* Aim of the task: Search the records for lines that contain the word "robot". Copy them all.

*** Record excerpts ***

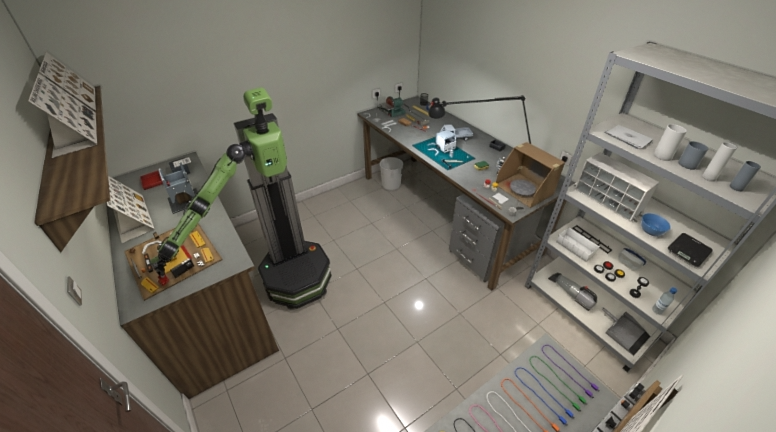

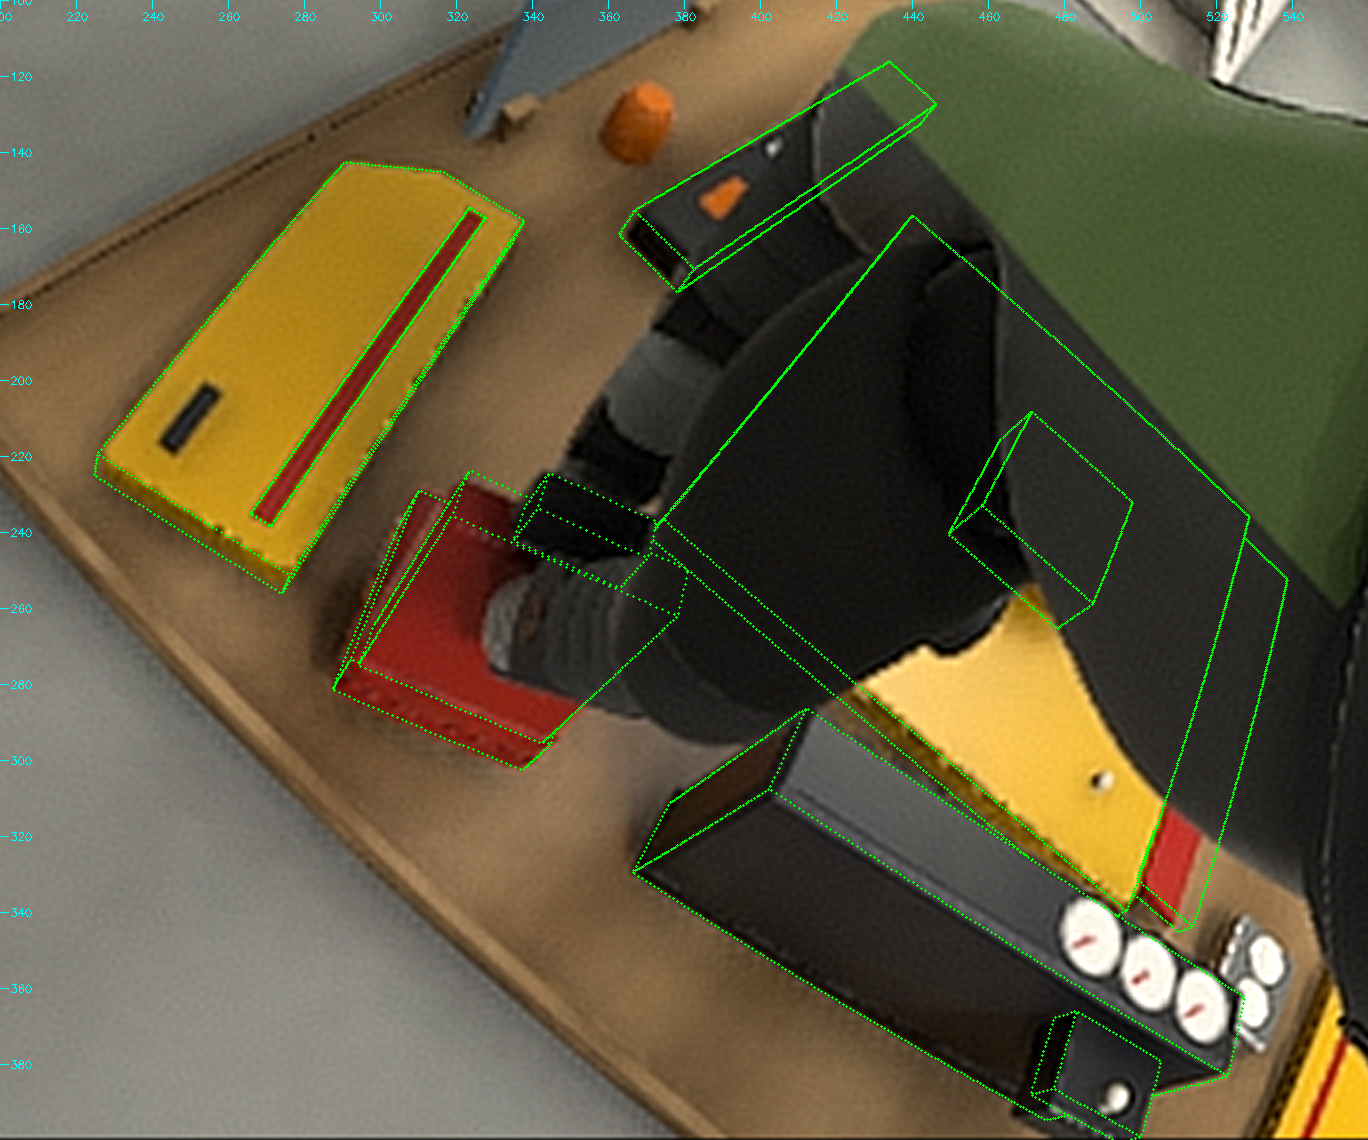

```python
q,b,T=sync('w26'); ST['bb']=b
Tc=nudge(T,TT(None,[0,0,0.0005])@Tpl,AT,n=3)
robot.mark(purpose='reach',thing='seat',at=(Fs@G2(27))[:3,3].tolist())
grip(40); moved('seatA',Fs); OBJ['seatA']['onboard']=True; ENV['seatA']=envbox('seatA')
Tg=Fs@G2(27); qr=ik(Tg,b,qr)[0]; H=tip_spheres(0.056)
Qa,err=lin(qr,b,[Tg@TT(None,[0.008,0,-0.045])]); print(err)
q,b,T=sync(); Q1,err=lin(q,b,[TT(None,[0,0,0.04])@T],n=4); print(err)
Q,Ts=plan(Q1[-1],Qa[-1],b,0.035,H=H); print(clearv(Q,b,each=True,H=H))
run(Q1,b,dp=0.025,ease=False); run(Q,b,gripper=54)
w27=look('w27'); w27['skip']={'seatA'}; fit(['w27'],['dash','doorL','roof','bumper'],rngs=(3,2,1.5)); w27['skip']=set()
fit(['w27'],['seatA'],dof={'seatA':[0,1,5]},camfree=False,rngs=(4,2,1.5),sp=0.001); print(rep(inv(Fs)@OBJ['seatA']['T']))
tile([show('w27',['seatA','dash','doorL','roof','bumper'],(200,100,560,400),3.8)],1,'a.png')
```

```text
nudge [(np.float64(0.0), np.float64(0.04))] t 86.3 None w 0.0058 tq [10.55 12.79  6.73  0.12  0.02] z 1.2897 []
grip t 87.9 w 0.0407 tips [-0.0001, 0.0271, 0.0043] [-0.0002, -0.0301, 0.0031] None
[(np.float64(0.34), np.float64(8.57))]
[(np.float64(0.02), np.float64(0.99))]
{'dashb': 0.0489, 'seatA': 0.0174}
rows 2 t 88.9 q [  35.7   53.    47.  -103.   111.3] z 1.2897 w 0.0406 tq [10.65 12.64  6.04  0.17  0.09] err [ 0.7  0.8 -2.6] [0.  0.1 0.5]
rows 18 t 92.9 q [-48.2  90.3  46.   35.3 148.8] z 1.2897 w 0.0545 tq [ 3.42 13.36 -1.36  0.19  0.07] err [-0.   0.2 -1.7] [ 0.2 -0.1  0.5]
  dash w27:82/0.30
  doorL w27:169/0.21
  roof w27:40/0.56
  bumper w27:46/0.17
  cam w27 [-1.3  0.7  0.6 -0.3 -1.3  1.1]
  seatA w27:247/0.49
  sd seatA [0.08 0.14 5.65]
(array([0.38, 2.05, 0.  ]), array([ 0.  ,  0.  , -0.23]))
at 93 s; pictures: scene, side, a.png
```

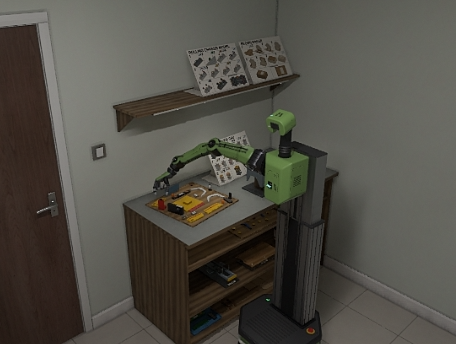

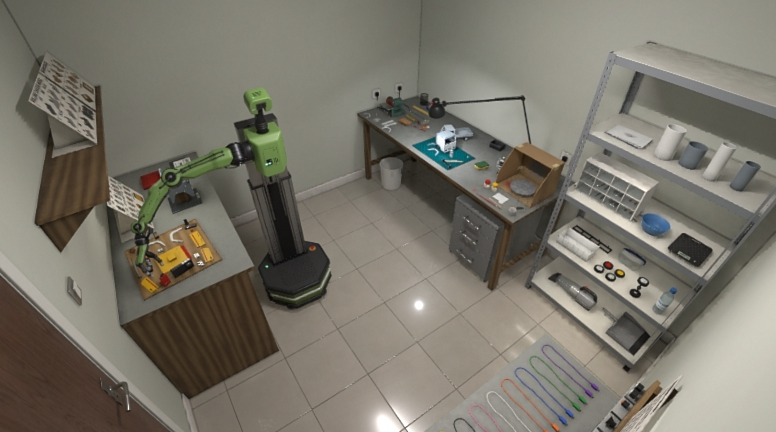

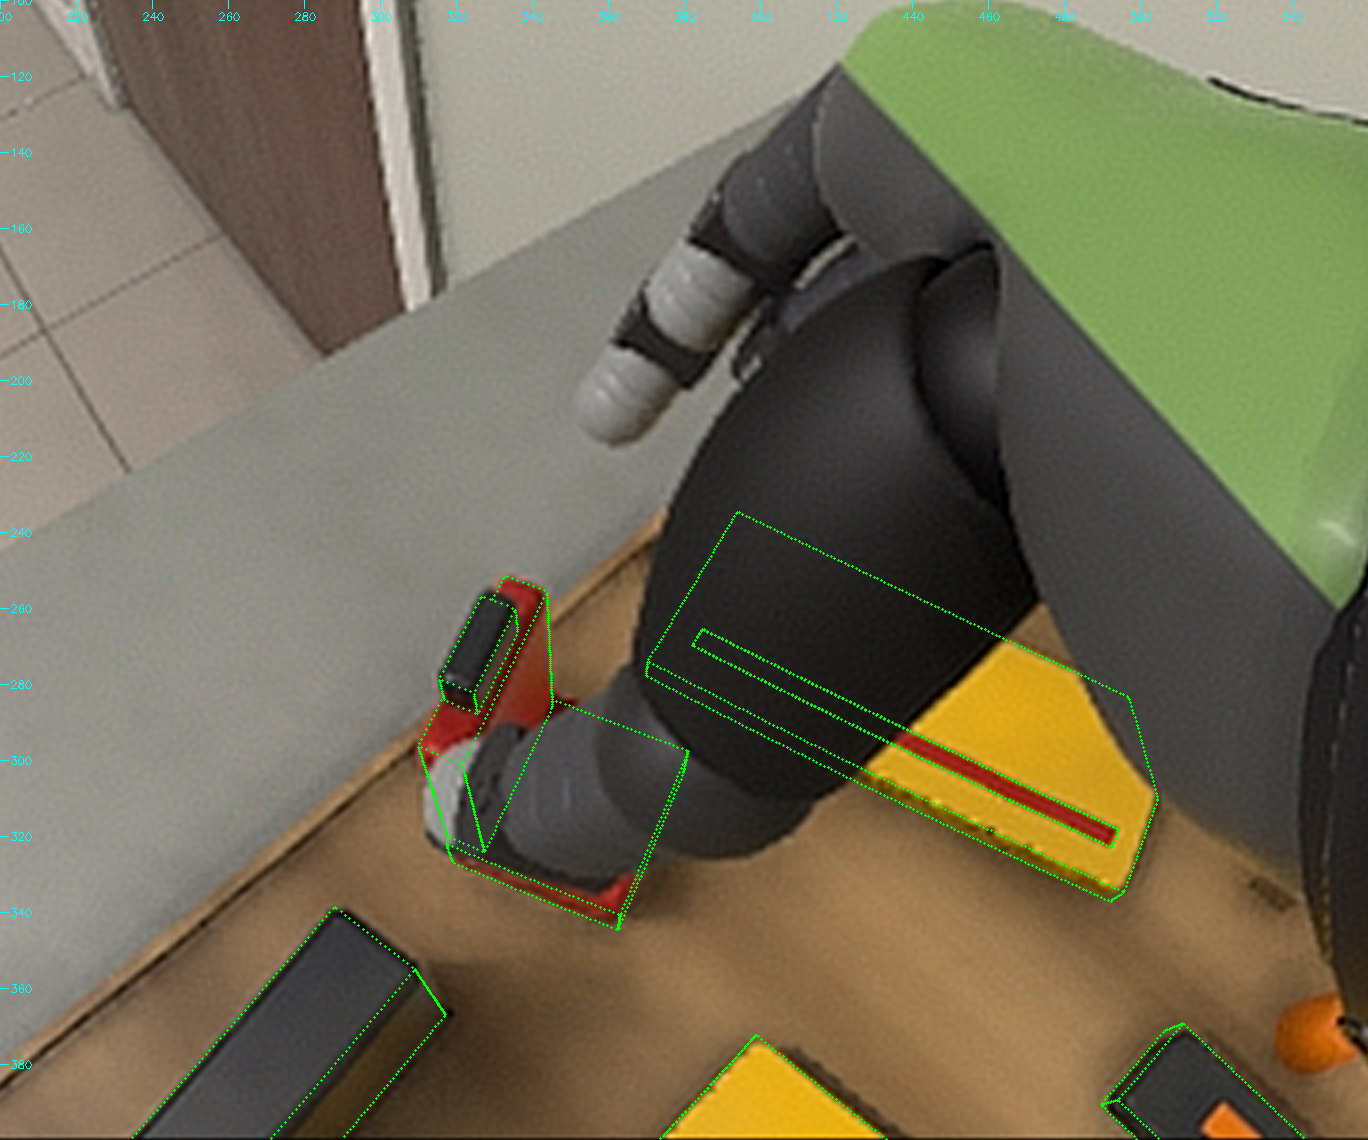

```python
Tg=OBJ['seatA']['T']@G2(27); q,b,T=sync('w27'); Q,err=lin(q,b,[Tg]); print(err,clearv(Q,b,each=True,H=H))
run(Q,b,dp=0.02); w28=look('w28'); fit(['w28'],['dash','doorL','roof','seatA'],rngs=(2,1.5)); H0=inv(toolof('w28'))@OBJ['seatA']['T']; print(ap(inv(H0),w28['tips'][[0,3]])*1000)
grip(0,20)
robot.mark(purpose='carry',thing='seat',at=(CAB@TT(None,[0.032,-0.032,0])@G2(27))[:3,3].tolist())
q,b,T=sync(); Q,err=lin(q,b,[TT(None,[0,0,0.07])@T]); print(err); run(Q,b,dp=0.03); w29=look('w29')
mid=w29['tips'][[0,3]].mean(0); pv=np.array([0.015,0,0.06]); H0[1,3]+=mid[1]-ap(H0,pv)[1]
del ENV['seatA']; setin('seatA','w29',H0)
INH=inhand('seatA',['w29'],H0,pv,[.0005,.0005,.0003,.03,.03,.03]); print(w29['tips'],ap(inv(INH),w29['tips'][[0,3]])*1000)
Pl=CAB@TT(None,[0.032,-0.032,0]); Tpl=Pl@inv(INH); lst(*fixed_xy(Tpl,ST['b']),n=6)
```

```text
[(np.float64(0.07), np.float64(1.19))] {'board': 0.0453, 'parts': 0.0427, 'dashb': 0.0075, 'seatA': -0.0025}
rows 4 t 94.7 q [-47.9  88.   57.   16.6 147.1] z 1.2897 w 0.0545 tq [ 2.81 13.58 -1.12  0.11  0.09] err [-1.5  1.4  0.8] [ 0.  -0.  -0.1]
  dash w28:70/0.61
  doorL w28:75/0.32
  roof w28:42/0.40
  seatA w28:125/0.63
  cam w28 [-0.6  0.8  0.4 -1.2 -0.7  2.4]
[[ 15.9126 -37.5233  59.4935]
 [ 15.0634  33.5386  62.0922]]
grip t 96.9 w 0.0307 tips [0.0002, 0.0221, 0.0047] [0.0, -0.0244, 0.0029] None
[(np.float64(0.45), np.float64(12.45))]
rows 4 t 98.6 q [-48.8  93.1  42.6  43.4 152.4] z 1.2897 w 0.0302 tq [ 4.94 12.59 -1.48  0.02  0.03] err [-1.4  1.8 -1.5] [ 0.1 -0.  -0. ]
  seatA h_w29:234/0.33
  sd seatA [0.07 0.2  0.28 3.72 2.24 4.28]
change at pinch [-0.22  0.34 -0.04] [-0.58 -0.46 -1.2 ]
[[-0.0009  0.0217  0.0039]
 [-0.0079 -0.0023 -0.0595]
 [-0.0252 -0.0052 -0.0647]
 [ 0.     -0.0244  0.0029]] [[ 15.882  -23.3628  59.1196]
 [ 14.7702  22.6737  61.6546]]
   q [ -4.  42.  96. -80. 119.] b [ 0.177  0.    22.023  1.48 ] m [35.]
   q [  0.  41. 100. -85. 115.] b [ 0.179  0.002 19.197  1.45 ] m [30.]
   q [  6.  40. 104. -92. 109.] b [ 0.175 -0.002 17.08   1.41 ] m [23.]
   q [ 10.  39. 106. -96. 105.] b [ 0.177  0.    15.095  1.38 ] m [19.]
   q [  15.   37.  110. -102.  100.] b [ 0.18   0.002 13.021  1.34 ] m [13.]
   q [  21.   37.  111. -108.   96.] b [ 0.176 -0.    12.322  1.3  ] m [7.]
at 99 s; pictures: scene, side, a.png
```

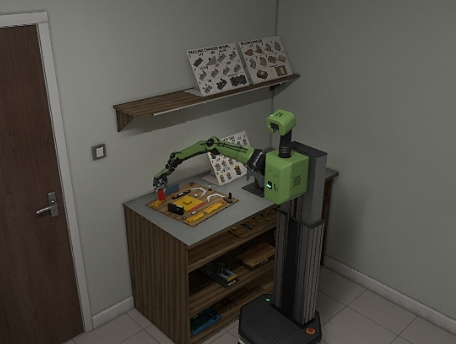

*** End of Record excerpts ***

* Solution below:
robot.mark(purpose='reach',thing='seat',at=(Fs@G2(27))[:3,3].tolist())
robot.mark(purpose='carry',thing='seat',at=(CAB@TT(None,[0.032,-0.032,0])@G2(27))[:3,3].tolist())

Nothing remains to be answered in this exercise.